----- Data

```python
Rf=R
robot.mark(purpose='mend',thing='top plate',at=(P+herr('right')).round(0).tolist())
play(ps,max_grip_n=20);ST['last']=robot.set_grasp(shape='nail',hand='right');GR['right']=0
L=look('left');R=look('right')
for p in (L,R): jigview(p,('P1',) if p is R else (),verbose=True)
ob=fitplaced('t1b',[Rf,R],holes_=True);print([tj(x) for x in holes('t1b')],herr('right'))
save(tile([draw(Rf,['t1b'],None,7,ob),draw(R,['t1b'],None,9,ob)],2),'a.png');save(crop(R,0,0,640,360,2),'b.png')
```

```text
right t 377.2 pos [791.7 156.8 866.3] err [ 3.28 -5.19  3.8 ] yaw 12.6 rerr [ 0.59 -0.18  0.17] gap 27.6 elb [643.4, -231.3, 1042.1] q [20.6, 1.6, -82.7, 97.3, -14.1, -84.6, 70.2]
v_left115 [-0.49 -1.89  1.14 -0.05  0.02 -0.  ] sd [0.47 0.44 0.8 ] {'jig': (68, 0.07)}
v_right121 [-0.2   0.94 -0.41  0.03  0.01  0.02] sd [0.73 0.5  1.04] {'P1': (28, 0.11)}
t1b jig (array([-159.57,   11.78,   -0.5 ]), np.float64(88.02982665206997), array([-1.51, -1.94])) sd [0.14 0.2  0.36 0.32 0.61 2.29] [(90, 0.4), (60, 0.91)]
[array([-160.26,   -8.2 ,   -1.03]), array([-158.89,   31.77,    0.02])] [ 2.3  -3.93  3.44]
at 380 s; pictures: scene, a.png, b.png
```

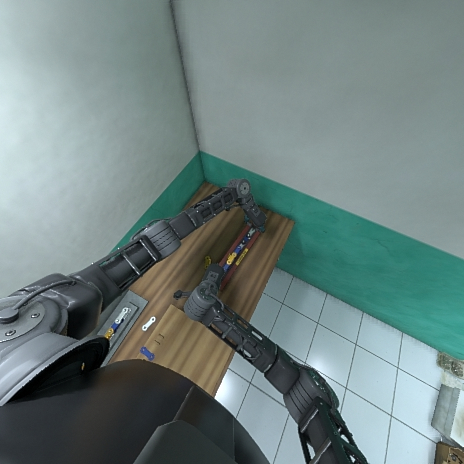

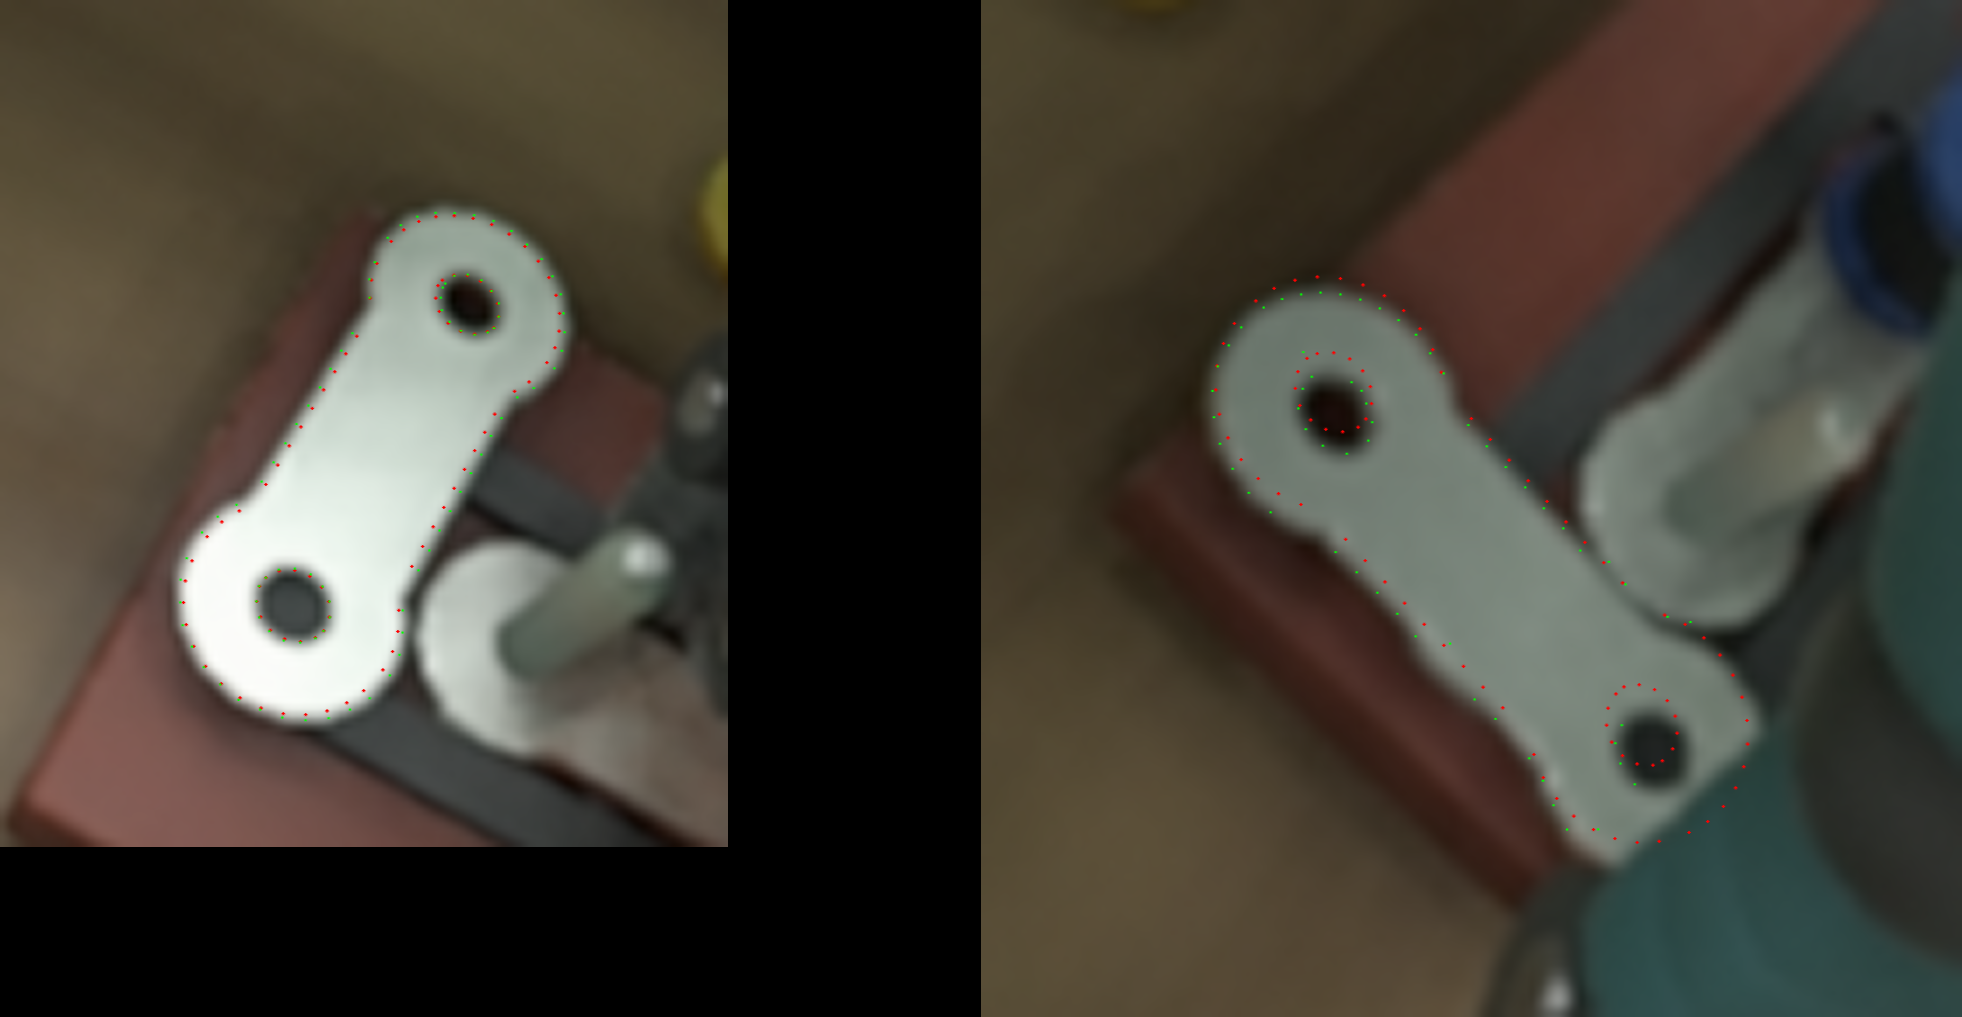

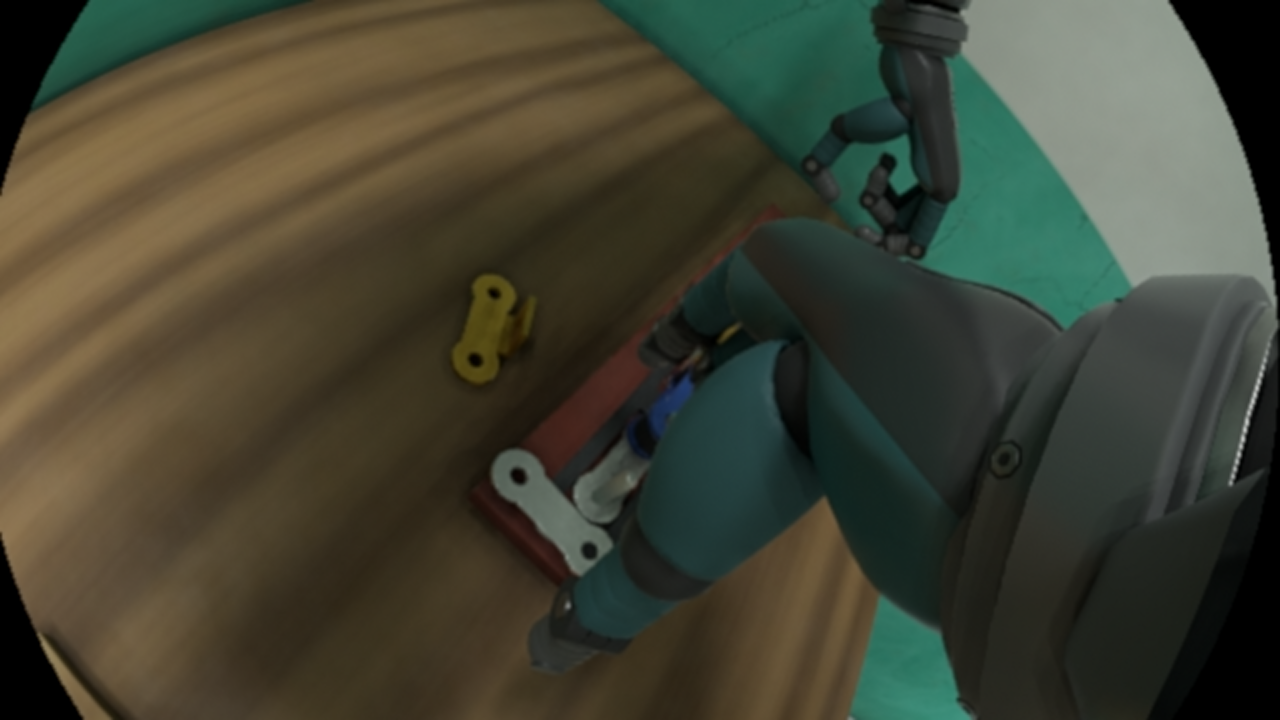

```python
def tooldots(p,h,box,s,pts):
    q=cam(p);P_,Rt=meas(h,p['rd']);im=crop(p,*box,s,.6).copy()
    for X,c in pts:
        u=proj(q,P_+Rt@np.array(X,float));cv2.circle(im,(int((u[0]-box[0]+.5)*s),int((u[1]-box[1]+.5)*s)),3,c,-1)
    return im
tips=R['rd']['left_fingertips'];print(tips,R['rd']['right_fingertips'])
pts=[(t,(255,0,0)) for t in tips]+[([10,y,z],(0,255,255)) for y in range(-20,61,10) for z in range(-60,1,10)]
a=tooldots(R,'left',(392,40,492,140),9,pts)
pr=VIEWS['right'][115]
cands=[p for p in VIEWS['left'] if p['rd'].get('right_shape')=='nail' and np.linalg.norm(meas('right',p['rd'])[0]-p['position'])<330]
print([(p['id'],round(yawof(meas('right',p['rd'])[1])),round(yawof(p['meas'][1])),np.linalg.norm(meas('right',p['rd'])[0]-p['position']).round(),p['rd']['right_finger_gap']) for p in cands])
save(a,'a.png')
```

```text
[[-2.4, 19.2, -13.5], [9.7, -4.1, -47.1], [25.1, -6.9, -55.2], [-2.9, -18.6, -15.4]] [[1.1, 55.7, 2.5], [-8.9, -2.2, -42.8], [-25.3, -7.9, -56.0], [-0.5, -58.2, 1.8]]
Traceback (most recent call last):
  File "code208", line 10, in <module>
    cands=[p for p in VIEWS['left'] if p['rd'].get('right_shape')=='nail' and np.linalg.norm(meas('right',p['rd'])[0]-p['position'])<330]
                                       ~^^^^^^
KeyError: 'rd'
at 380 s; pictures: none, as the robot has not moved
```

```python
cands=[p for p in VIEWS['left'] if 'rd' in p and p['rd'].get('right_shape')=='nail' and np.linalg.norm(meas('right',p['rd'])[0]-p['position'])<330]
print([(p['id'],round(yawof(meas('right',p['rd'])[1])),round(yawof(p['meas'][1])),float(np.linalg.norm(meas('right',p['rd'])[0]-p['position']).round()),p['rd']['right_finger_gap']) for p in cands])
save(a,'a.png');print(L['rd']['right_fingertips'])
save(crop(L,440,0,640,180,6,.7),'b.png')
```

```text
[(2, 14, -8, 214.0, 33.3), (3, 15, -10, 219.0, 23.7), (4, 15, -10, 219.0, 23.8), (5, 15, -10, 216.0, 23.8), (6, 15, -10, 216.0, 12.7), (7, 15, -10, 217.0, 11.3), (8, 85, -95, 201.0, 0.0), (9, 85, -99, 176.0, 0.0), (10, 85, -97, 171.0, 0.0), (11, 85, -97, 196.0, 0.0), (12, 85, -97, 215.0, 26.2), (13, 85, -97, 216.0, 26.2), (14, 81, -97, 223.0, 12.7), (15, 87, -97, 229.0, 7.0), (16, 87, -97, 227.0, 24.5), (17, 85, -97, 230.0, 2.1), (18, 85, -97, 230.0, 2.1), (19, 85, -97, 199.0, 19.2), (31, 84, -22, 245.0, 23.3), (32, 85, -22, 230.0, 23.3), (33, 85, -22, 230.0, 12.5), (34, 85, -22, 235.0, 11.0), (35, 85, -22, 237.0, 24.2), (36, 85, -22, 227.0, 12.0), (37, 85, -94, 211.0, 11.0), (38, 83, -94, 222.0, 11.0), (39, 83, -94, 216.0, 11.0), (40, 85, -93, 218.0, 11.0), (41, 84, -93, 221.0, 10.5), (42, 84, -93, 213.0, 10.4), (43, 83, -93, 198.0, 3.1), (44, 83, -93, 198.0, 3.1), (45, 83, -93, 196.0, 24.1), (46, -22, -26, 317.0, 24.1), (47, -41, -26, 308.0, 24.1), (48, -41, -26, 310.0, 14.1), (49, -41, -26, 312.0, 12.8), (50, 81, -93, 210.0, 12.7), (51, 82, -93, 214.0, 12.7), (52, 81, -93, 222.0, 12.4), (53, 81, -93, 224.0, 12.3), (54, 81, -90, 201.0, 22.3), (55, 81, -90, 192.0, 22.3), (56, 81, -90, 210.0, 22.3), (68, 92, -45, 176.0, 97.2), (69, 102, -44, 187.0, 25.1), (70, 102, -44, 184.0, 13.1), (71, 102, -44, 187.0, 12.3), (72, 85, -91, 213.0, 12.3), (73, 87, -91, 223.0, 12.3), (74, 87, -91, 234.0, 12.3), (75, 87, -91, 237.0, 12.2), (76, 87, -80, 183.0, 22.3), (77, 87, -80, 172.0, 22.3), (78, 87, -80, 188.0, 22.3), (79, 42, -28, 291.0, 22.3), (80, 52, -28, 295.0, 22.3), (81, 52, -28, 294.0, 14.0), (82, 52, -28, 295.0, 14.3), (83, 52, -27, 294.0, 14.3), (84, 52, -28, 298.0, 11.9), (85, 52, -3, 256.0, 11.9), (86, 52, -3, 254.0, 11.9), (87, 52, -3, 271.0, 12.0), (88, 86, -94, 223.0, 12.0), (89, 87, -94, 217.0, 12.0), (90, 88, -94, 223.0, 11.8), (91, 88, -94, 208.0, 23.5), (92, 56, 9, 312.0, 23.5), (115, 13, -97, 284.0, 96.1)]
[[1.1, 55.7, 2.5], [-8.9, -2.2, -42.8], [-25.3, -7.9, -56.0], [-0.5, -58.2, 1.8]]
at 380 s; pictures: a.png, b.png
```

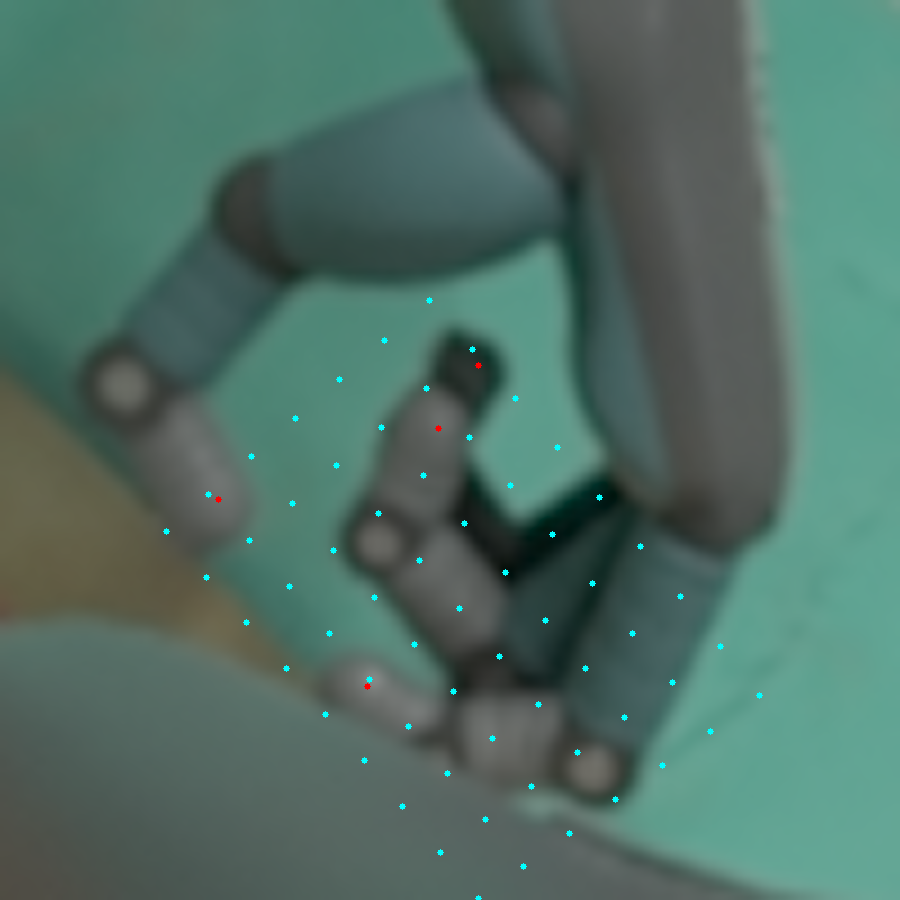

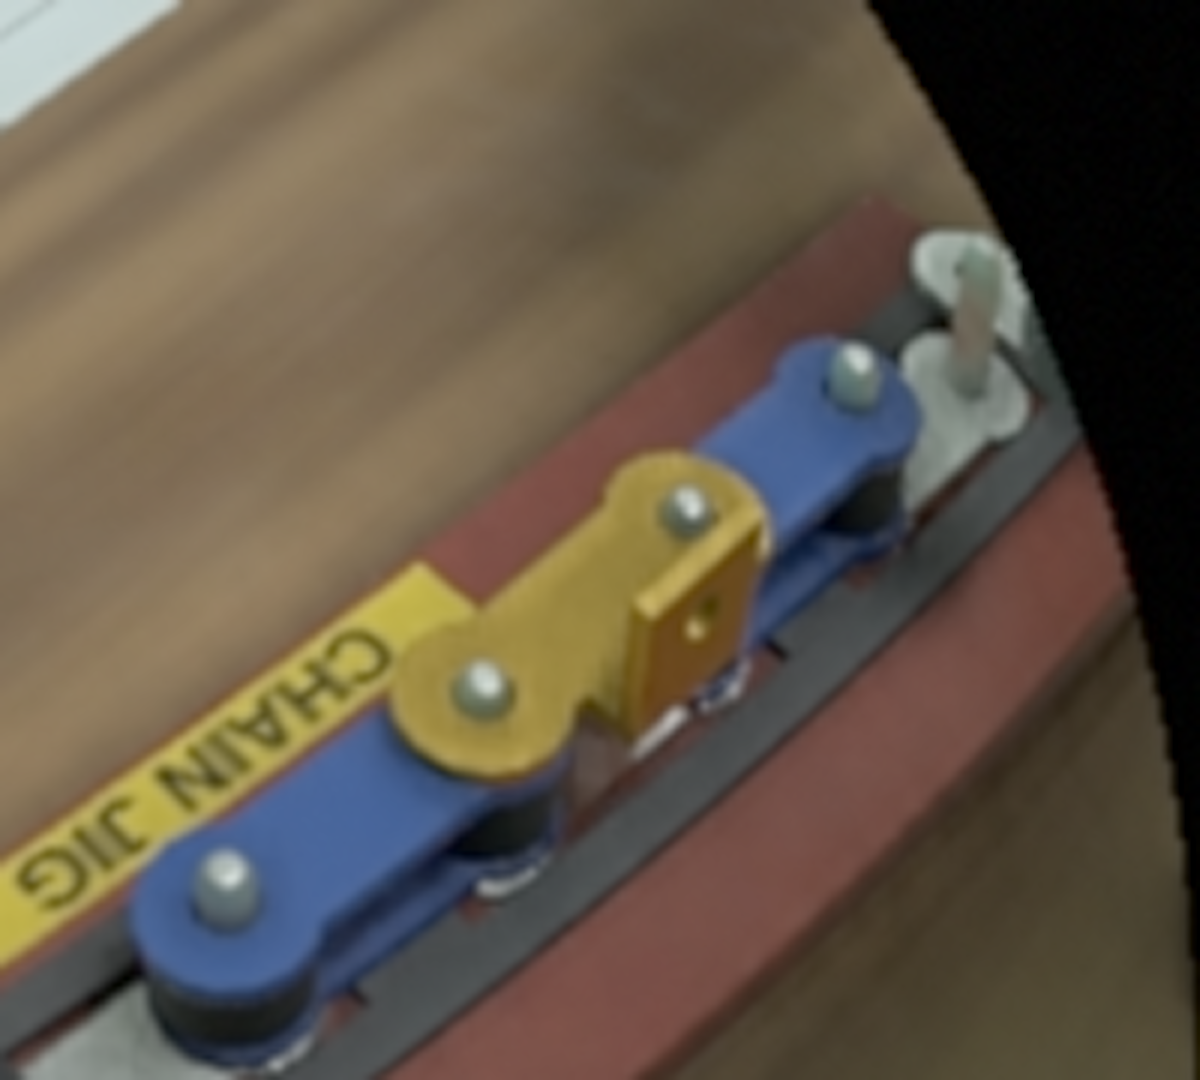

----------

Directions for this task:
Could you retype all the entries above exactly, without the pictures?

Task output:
```python
Rf=R
robot.mark(purpose='mend',thing='top plate',at=(P+herr('right')).round(0).tolist())
play(ps,max_grip_n=20);ST['last']=robot.set_grasp(shape='nail',hand='right');GR['right']=0
L=look('left');R=look('right')
for p in (L,R): jigview(p,('P1',) if p is R else (),verbose=True)
ob=fitplaced('t1b',[Rf,R],holes_=True);print([tj(x) for x in holes('t1b')],herr('right'))
save(tile([draw(Rf,['t1b'],None,7,ob),draw(R,['t1b'],None,9,ob)],2),'a.png');save(crop(R,0,0,640,360,2),'b.png')
```

```text
right t 377.2 pos [791.7 156.8 866.3] err [ 3.28 -5.19  3.8 ] yaw 12.6 rerr [ 0.59 -0.18  0.17] gap 27.6 elb [643.4, -231.3, 1042.1] q [20.6, 1.6, -82.7, 97.3, -14.1, -84.6, 70.2]
v_left115 [-0.49 -1.89  1.14 -0.05  0.02 -0.  ] sd [0.47 0.44 0.8 ] {'jig': (68, 0.07)}
v_right121 [-0.2   0.94 -0.41  0.03  0.01  0.02] sd [0.73 0.5  1.04] {'P1': (28, 0.11)}
t1b jig (array([-159.57,   11.78,   -0.5 ]), np.float64(88.02982665206997), array([-1.51, -1.94])) sd [0.14 0.2  0.36 0.32 0.61 2.29] [(90, 0.4), (60, 0.91)]
[array([-160.26,   -8.2 ,   -1.03]), array([-158.89,   31.77,    0.02])] [ 2.3  -3.93  3.44]
at 380 s; pictures: scene, a.png, b.png
```




```python
def tooldots(p,h,box,s,pts):
    q=cam(p);P_,Rt=meas(h,p['rd']);im=crop(p,*box,s,.6).copy()
    for X,c in pts:
        u=proj(q,P_+Rt@np.array(X,float));cv2.circle(im,(int((u[0]-box[0]+.5)*s),int((u[1]-box[1]+.5)*s)),3,c,-1)
    return im
tips=R['rd']['left_fingertips'];print(tips,R['rd']['right_fingertips'])
pts=[(t,(255,0,0)) for t in tips]+[([10,y,z],(0,255,255)) for y in range(-20,61,10) for z in range(-60,1,10)]
a=tooldots(R,'left',(392,40,492,140),9,pts)
pr=VIEWS['right'][115]
cands=[p for p in VIEWS['left'] if p['rd'].get('right_shape')=='nail' and np.linalg.norm(meas('right',p['rd'])[0]-p['position'])<330]
print([(p['id'],round(yawof(meas('right',p['rd'])[1])),round(yawof(p['meas'][1])),np.linalg.norm(meas('right',p['rd'])[0]-p['position']).round(),p['rd']['right_finger_gap']) for p in cands])
save(a,'a.png')
```

```text
[[-2.4, 19.2, -13.5], [9.7, -4.1, -47.1], [25.1, -6.9, -55.2], [-2.9, -18.6, -15.4]] [[1.1, 55.7, 2.5], [-8.9, -2.2, -42.8], [-25.3, -7.9, -56.0], [-0.5, -58.2, 1.8]]
Traceback (most recent call last):
  File "code208", line 10, in <module>
    cands=[p for p in VIEWS['left'] if p['rd'].get('right_shape')=='nail' and np.linalg.norm(meas('right',p['rd'])[0]-p['position'])<330]
                                       ~^^^^^^
KeyError: 'rd'
at 380 s; pictures: none, as the robot has not moved
```

```python
cands=[p for p in VIEWS['left'] if 'rd' in p and p['rd'].get('right_shape')=='nail' and np.linalg.norm(meas('right',p['rd'])[0]-p['position'])<330]
print([(p['id'],round(yawof(meas('right',p['rd'])[1])),round(yawof(p['meas'][1])),float(np.linalg.norm(meas('right',p['rd'])[0]-p['position']).round()),p['rd']['right_finger_gap']) for p in cands])
save(a,'a.png');print(L['rd']['right_fingertips'])
save(crop(L,440,0,640,180,6,.7),'b.png')
```

```text
[(2, 14, -8, 214.0, 33.3), (3, 15, -10, 219.0, 23.7), (4, 15, -10, 219.0, 23.8), (5, 15, -10, 216.0, 23.8), (6, 15, -10, 216.0, 12.7), (7, 15, -10, 217.0, 11.3), (8, 85, -95, 201.0, 0.0), (9, 85, -99, 176.0, 0.0), (10, 85, -97, 171.0, 0.0), (11, 85, -97, 196.0, 0.0), (12, 85, -97, 215.0, 26.2), (13, 85, -97, 216.0, 26.2), (14, 81, -97, 223.0, 12.7), (15, 87, -97, 229.0, 7.0), (16, 87, -97, 227.0, 24.5), (17, 85, -97, 230.0, 2.1), (18, 85, -97, 230.0, 2.1), (19, 85, -97, 199.0, 19.2), (31, 84, -22, 245.0, 23.3), (32, 85, -22, 230.0, 23.3), (33, 85, -22, 230.0, 12.5), (34, 85, -22, 235.0, 11.0), (35, 85, -22, 237.0, 24.2), (36, 85, -22, 227.0, 12.0), (37, 85, -94, 211.0, 11.0), (38, 83, -94, 222.0, 11.0), (39, 83, -94, 216.0, 11.0), (40, 85, -93, 218.0, 11.0), (41, 84, -93, 221.0, 10.5), (42, 84, -93, 213.0, 10.4), (43, 83, -93, 198.0, 3.1), (44, 83, -93, 198.0, 3.1), (45, 83, -93, 196.0, 24.1), (46, -22, -26, 317.0, 24.1), (47, -41, -26, 308.0, 24.1), (48, -41, -26, 310.0, 14.1), (49, -41, -26, 312.0, 12.8), (50, 81, -93, 210.0, 12.7), (51, 82, -93, 214.0, 12.7), (52, 81, -93, 222.0, 12.4), (53, 81, -93, 224.0, 12.3), (54, 81, -90, 201.0, 22.3), (55, 81, -90, 192.0, 22.3), (56, 81, -90, 210.0, 22.3), (68, 92, -45, 176.0, 97.2), (69, 102, -44, 187.0, 25.1), (70, 102, -44, 184.0, 13.1), (71, 102, -44, 187.0, 12.3), (72, 85, -91, 213.0, 12.3), (73, 87, -91, 223.0, 12.3), (74, 87, -91, 234.0, 12.3), (75, 87, -91, 237.0, 12.2), (76, 87, -80, 183.0, 22.3), (77, 87, -80, 172.0, 22.3), (78, 87, -80, 188.0, 22.3), (79, 42, -28, 291.0, 22.3), (80, 52, -28, 295.0, 22.3), (81, 52, -28, 294.0, 14.0), (82, 52, -28, 295.0, 14.3), (83, 52, -27, 294.0, 14.3), (84, 52, -28, 298.0, 11.9), (85, 52, -3, 256.0, 11.9), (86, 52, -3, 254.0, 11.9), (87, 52, -3, 271.0, 12.0), (88, 86, -94, 223.0, 12.0), (89, 87, -94, 217.0, 12.0), (90, 88, -94, 223.0, 11.8), (91, 88, -94, 208.0, 23.5), (92, 56, 9, 312.0, 23.5), (115, 13, -97, 284.0, 96.1)]
[[1.1, 55.7, 2.5], [-8.9, -2.2, -42.8], [-25.3, -7.9, -56.0], [-0.5, -58.2, 1.8]]
at 380 s; pictures: a.png, b.png
```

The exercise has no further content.